Keenan was a music writer for many years before turning to fiction. Is this key to his style? “Absolutely. For a start, all my novels aspire to the quality of music. And in my music writing, [I tried to] convey the energy and character of the music I was writing about. So I don’t do a lot of describing in my books, but my books are very visual. And if you’re describing something, your reader is reading a description. They’re not in the presence of the thing itself.”
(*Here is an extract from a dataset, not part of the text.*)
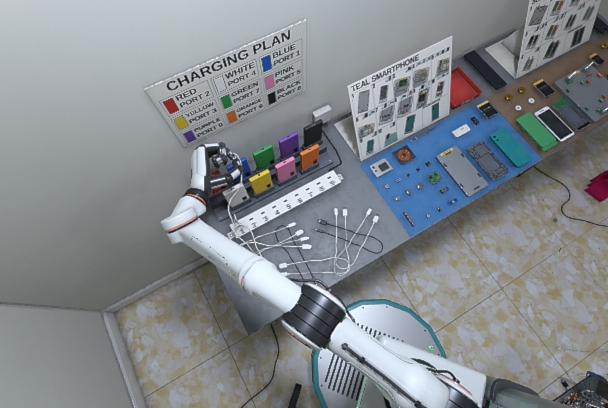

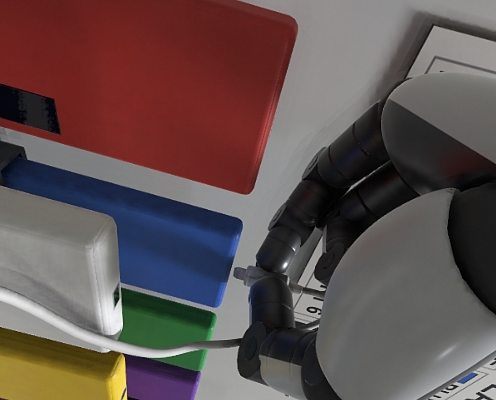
Keenan wrote for most of the UK music papers, but settled at The Wire, which was “a great place of freedom for me. You weren’t massively edited and you could get away with avant-garde text and experimental prose. But I always wanted to be a novelist.”

Among his influences are William Blake and Philip K Dick, writers who found that writing “can be quite psychologically upending and they struggled between madness and religious vision. That’s something that I definitely wrestled with through writing books, but nobody talks about this.” This is not that surprising, given the wide-ranging content of the books, and that Keenan said one of his novels, Xstabeth (2020), “came to me with the inexorability of a dream” and that he has no memory of writing it.

“You don’t go into a creative-writing workshop and the first thing they say is, ‘By the way, you’re going to encounter something that will make you question your own sanity.’ But I think the stakes are that high.”

David Keenan: ‘I’ve been quite close to madness writing these books’Opens in new window ]

He warms to his theme, jabbing a finger as he speaks. He laughs, but he’s serious too. “That’s why I always think writers should be dissuaded from writing. There are too many novelists by a mile and too many that are not interesting. So my first advice: if you want to start writing, don’t f**king do it. You have no hope. And the best scenario is you will lose your f**king mind.

“And, see if, despite all that, someone goes ahead and writes, and completes, a novel,” he concludes, “then I’m interested. Because if you’re driven so mad you want to commit yourself to the writing life – then you’ve caught my interest.”

Boyhood is published by White Rabbit on April 9th.